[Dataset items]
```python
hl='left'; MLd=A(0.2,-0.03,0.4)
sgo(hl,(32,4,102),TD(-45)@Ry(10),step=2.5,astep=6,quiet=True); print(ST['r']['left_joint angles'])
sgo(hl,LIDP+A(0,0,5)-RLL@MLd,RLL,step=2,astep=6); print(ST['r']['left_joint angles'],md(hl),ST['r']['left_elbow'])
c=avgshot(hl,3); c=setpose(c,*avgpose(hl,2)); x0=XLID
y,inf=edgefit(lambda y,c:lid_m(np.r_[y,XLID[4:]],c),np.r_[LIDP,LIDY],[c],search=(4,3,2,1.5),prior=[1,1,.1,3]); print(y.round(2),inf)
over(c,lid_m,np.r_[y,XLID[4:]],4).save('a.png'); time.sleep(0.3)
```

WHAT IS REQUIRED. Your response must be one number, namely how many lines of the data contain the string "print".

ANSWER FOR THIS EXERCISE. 3